DIRECTOR, REGIONAL INSTITUTE OF PARA MEDICAL AND NURSING SCIENCE, AIZAWL, MIZORAM v. RUBY ZOHMINGLIANI
2018-06-07
NELSON SAILO, SONGKHUPCHUNG SERTO
body2018
DigiLaw.ai
JUDGMENT & ORDER : N. SAILO, J. 1. Heard Mr. B. Lalramenga, the learned counsel for the writ appellant as well as Mr. Lalremtluanga, the learned counsel for the respondent No. 1. 2. This writ appeal is directed against the Judgment and Order dated 10.04.2015 passed by the learned Single Judge in WP (C) No. 153/2014 (Smt. Ruby Zohmingliani & 2 Ors). 3. Brief facts of the case may be noticed at the outset. 4. The respondent No. 1 was appointed as a Demonstrator on contract basis vide Order dated 28.10.2002 for a period of 6 (six) months initially with a remuneration of Rs.6000/- per month. The appointment order was followed by signing of the Deed of Agreement between the respondent No. 1 and the writ appellant. The writ appellant is the Director of Regional Institute of Para Medical & Nursing Sciences, Aizawl (RIPANS) . The respondent No. 1 and her four other colleagues on 28.02.2014 submitted a representation to the Joint Secretary, Ministry of Health & Family Welfare, Government of India through the Director of RIPANS praying for considering their regularization in service.
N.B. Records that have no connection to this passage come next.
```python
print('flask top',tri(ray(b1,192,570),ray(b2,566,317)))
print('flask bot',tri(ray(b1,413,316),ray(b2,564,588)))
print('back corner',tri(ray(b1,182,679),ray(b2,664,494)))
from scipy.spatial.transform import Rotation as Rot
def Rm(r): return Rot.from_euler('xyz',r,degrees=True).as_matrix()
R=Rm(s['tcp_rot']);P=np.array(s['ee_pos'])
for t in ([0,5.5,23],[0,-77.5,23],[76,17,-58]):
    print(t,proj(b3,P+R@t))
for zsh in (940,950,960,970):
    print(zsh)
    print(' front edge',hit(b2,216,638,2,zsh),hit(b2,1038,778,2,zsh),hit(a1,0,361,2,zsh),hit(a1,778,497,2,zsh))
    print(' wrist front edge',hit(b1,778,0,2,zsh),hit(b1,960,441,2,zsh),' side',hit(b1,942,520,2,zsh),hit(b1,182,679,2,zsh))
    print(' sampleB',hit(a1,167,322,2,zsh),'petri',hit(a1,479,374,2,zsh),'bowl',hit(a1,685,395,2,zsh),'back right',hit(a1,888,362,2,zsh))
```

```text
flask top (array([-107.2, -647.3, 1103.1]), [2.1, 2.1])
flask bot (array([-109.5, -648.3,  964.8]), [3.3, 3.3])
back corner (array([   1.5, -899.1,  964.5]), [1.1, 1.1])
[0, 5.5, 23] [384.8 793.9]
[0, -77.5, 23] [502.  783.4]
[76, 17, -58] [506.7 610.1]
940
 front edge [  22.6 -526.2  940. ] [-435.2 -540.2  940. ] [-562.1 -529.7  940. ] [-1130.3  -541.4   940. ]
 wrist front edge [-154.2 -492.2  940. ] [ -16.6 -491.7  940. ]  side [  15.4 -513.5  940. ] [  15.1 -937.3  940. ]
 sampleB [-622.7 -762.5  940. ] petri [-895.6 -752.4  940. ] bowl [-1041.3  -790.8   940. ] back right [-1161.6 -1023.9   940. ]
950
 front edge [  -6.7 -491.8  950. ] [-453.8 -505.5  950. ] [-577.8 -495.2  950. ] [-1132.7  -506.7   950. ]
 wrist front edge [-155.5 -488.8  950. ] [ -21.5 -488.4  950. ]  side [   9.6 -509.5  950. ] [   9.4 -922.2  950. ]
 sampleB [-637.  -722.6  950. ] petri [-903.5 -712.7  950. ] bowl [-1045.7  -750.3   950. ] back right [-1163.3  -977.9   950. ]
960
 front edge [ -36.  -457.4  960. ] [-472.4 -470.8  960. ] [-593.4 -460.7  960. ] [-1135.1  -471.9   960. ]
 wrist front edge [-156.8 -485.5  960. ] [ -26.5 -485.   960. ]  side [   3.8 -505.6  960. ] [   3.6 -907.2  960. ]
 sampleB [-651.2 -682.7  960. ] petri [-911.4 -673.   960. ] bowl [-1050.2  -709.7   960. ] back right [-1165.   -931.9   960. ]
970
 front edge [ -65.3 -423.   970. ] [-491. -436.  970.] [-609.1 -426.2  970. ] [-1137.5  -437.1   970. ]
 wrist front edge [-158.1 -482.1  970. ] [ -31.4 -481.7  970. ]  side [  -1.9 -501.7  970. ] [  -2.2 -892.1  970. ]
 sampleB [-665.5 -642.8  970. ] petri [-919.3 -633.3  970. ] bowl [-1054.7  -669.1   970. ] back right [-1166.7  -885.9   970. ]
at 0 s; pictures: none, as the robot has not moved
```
The appellant thereafter vide communication dated 04.04.2014 sought for an explanation from the respondent No. 1 asking her to explain as to how an advance copy of the representation could have reached the Joint Secretary, Ministry of Health & Family Welfare, North East Region even before any comments were made by the Director of RIPANS. Therefore, the same was in clear violation of the CCS (Conduct) Rules, 1964 and she should submit her explanation on or before 11.04.2014. The respondent No. 1 on 10.04.2014 submitted her explanation to the appellant explaining that she had rendered more than 11 years of service under RIPANS on contract basis hoping to get regularized in service but as her regularization was not forth coming, she submitted the representation to the Joint Secretary, Ministry of Health & Family Welfare, Government of India through the Director of RIPANS. By doing so, she had not violated any provisions of CCS (Conduct) Rules and there was no bar in giving an advance copy to the officials concerned. However, not satisfied with the explanation, the appellant again called for an explanation vide communication dated 06.05.2014 by quoting paragraph No. 4 of the Office Memorandum dated 01.11.1999 issued by the Department of Personnel & Training, Government of India.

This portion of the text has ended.